A viabilidade de um protagonista da política é um processo que abrange um conjunto de variáveis: o discurso, a história, as condições em que se desenvolve a cena política, a economia, acidentes e incidentes envolvendo os atores, os dramas, angústias e expectativas das populações, os apoios e desapoios e, sobretudo, a esperança por ele encarnada.

Por isso mesmo, os cenários projetados para o amanhã são bastante nebulosos, mesmo se eventos planejados estiverem de acordo com a liturgia da política em tempos eleitorais. É tarefa das mais espinhosas prever o sucesso ou o insucesso de candidatos, ainda mais quando se vive em um país que oscila na gangorra, subindo e descendo, andando de lado como caranguejo. E, para obscurecer mais ainda a visão, o Senhor Imponderável costuma nos fazer visitas surpreendentes, entornando o caldo de uns, esquentando a água fria de outros, tornando possível o que se dava como impossível.

Vejamos o estado da economia. A opinião unânime de economistas e consultores é que a inflação logo, logo, baterá nos dois dígitos, prevendo-se um refluxo das atividades produtivas e até com viabilidade de uma recessão. Quem sofrerá mais nessa paisagem de desolação? Os mais carentes, que sentirão o peso da inflação nos alimentos, na vida cotidiana. As massas da base da pirâmide serão as mais castigadas.

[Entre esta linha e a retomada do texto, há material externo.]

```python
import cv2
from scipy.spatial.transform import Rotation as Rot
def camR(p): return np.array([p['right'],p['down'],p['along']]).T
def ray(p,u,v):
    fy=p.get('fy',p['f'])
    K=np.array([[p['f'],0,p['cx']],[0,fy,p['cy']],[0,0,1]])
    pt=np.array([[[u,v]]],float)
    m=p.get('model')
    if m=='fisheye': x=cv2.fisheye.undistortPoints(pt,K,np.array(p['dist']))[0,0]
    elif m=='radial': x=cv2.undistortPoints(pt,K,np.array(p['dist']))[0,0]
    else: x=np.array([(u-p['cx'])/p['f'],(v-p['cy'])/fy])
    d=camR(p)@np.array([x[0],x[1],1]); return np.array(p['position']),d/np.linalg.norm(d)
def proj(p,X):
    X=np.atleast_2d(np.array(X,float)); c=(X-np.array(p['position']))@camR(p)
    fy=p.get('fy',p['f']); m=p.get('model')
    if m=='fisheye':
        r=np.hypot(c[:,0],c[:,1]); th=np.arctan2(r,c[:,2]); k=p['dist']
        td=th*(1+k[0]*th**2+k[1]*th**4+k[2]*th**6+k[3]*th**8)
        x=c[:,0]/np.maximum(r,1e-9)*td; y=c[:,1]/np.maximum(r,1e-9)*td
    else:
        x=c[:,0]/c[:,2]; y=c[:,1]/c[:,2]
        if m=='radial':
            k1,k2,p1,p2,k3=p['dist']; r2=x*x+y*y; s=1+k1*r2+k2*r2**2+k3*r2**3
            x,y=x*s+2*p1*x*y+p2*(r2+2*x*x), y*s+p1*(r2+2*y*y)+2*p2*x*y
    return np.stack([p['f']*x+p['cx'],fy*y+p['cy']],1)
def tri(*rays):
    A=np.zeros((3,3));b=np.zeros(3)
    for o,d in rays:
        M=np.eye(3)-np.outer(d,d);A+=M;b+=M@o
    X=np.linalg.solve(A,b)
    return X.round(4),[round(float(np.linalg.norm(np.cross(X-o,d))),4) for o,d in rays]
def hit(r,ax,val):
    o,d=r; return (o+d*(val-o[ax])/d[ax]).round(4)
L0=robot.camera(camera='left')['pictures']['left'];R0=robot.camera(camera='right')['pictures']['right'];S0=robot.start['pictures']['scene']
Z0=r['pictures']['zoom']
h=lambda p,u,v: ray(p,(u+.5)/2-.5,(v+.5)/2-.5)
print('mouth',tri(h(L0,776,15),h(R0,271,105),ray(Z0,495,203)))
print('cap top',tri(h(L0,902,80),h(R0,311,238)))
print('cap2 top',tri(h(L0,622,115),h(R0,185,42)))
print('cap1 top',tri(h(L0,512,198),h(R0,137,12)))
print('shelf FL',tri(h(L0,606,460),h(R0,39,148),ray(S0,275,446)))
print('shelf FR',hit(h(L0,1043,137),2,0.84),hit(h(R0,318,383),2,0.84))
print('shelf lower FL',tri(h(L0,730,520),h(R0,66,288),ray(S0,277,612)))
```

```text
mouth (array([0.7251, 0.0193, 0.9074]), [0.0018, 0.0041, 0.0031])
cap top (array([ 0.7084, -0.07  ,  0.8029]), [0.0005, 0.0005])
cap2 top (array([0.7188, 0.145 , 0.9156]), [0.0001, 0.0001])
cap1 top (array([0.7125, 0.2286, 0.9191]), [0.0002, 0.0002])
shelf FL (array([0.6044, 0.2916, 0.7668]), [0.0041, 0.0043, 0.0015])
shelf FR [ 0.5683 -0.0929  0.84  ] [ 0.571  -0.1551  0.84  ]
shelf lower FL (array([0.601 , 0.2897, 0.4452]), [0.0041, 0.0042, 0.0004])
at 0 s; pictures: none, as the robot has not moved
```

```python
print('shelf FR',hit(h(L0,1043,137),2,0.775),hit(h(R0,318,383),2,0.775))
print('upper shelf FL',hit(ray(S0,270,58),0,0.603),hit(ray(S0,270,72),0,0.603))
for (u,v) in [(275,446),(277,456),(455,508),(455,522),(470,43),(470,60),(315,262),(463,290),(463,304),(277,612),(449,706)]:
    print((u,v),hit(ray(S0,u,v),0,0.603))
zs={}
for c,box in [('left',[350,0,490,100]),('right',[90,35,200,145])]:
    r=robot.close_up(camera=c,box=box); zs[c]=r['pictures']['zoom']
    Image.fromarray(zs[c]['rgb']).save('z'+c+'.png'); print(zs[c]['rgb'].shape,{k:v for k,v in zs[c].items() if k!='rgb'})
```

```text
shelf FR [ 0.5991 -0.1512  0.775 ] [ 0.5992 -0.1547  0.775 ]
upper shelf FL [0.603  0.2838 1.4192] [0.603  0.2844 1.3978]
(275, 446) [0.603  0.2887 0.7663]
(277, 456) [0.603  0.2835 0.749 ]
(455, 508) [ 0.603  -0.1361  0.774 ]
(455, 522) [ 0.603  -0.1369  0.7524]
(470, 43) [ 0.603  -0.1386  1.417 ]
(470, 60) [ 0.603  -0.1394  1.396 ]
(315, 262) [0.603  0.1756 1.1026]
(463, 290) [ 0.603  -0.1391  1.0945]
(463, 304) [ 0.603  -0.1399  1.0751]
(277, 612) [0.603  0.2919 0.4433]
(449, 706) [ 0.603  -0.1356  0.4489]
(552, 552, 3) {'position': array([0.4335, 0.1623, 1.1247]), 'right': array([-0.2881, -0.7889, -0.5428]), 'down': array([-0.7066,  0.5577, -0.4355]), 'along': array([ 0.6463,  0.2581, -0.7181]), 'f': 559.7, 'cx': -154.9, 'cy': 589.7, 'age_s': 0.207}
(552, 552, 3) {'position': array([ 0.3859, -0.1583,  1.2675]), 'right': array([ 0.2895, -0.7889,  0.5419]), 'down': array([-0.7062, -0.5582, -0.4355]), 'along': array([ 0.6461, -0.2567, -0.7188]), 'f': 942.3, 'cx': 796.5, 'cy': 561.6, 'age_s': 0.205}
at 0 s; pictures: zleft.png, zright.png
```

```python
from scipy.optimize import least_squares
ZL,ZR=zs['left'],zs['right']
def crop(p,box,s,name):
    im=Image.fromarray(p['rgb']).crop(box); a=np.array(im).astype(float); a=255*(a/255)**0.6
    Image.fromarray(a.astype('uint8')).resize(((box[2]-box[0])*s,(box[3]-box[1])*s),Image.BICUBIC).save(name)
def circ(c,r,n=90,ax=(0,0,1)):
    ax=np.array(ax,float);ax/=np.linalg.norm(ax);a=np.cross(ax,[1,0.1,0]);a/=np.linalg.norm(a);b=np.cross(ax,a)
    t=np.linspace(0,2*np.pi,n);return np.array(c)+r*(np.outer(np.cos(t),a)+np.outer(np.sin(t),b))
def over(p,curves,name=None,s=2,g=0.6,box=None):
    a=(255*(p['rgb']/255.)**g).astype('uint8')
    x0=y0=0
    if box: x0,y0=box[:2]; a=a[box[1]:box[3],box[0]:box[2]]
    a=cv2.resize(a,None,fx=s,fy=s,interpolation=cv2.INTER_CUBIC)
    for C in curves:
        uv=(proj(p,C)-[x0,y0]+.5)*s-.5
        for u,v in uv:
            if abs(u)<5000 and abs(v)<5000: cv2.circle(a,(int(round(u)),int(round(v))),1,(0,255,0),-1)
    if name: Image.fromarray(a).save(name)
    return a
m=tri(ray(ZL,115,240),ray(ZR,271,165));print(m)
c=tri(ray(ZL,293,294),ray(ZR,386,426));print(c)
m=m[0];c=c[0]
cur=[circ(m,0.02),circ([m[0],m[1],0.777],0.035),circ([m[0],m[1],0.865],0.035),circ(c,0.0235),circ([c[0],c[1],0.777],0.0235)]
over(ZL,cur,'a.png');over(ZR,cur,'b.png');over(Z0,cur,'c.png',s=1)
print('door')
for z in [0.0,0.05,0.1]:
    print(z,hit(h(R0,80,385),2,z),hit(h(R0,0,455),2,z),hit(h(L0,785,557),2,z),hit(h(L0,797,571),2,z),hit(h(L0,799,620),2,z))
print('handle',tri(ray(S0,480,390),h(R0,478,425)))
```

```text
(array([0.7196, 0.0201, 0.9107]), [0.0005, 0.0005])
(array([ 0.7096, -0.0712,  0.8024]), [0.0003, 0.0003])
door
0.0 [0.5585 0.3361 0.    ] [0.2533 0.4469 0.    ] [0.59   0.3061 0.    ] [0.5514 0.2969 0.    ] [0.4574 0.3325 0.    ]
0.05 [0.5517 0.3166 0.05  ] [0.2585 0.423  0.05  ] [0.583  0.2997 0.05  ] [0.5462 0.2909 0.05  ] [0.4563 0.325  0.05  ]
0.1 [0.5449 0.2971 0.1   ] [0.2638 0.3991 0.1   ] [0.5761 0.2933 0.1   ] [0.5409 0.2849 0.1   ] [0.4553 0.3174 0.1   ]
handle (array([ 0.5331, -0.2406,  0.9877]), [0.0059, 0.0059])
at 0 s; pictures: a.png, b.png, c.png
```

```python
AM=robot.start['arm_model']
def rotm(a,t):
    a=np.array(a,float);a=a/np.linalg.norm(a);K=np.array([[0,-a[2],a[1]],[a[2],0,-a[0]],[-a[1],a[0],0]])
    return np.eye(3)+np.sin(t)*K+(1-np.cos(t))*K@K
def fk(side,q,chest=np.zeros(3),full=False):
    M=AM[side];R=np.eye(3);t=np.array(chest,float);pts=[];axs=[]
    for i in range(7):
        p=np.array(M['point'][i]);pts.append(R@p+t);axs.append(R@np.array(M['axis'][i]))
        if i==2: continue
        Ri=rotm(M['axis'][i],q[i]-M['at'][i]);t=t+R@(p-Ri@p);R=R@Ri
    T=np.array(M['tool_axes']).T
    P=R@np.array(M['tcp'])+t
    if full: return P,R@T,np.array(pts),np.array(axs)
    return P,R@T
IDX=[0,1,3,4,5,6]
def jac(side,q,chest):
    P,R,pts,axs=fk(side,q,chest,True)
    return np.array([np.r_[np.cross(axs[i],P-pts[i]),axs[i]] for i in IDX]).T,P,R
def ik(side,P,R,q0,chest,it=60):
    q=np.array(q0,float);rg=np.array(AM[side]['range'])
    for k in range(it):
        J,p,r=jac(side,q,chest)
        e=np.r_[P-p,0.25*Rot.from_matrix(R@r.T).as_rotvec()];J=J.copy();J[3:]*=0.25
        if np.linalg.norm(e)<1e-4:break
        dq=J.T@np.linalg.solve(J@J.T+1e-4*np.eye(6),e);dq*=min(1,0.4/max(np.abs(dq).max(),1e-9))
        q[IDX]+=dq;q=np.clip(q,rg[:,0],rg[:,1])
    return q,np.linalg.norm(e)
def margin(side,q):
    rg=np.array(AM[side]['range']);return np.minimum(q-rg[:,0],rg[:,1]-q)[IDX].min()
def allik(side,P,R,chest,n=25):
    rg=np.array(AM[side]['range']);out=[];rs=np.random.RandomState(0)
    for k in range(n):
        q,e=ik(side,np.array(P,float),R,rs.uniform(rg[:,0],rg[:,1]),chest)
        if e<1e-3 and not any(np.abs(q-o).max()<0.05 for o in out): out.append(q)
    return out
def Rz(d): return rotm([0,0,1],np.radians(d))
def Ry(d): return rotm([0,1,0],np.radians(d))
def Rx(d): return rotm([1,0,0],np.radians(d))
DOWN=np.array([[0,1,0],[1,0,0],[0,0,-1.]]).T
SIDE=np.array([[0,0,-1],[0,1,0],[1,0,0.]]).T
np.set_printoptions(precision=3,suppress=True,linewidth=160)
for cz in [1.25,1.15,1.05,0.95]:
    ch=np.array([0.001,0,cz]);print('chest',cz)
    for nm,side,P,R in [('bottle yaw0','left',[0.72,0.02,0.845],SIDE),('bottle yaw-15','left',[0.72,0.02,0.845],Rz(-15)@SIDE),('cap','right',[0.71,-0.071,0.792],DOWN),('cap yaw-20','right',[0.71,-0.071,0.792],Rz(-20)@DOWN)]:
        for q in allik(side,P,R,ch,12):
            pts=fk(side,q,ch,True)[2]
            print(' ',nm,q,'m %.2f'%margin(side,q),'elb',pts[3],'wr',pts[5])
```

E o que dirão os protagonistas: os da oposição, como a senadora Simone Tebet, que acaba se lançar candidata à presidência da República, Ciro Gomes, Sérgio Moro, Lula, entre outros, dirão que o culpado é o presidente Jair. Os setores médios saberão distinguir a linha tênue que separa a mentira da verdade, mas as massas poderão, até, esquecer de quem será a culpa se sobrar uma graninha para comprar comida. Basta serem recompensadas pelo auxílio-Brasil.

O fato é que os protagonistas usarão suas habilidades para que os discursos sejam mais aceitáveis que as promessas dos adversários. Alguns estarão relendo os preceitos de Maquiavel ou relendo o Breviário dos Políticos, do cardeal Mazarino, com sua sequência de sentenças anárquicas: “Simula & Dissimula”.

A manipulação chegará aos píncaros. Ex-condenados falarão de sua inocência e da forma torpe como foram condenados. Um candidato, apontado como culpado pelo caos reinante no país, será endeusado por simpatizantes por representar o Santo Guerreiro contra o dragão da maldade. O grupo da terceira via pregará a união dos brasileiros contra a radicalização dos polos extremos.

Quem levará a melhor nessa contenda? Aquele que melhor puder administrar a máxima de Ortega y Gasset: “O homem é o homem e a sua circunstância”.

E se acontecer mais uma visita do Senhor Imponderável da Política? Nesse caso, uma trovoada de surpresas nos aguarda. Lembro 1986, quando, sob o governo Sarney, se realizaram as eleições para governador. No Piauí, disputavam Freitas Neto (PFL), e Alberto Silva (MDB). No encerramento da campanha, estava previsto “monumental showmício” de Elba Ramalho na praça do Marquês, como anunciavam os carros de som ao longo do dia.

E nada de som chegar. Naquele tempo, os equipamentos eram gigantescos, caixas de som imensas. Caiu uma chuvarada no sertão da Bahia. As carretas atolaram, chegando em cima da hora do comício, por volta das 18 horas. Os eletricistas corriam para ligar os grossos cabos. Um toró começou a cair. A turba gritava: “Elba, Elba, Elba”. De repentes, estouros, curto-circuito, pane. “Não será possível instalar o som”, avisaram os eletricistas. Os cabos estouraram. Aflição. A multidão, dançando na chuva, pedia “Elba, Elba”. E a cantora mostrou o contrato: “sem som, não canto”. Arrumaram um banjo e ela começou a solfejar sob o alarido da massa. Para na primeira estrofe. E abre o verbo: “seus malditos, seus impiedosos, seus assassinos”. Vaias de todos os lados. O que estava acontecendo? Vi a cena até hoje viva na memória. No meio da multidão, abriam a boca de um jumento, onde enfiavam uma garrafa de cachaça. Quando Elba viu a cena, teve início a pendenga. Apupos, gritos, anticlímax. Freitas Neto, que estava na frente por 4 pontos, perdeu a eleição por pouquíssimos votos.   

Vez ou outra, perguntam: “professor, o que é o Imponderável na política?” Respondo: “um jumento embriagado no Piauí”.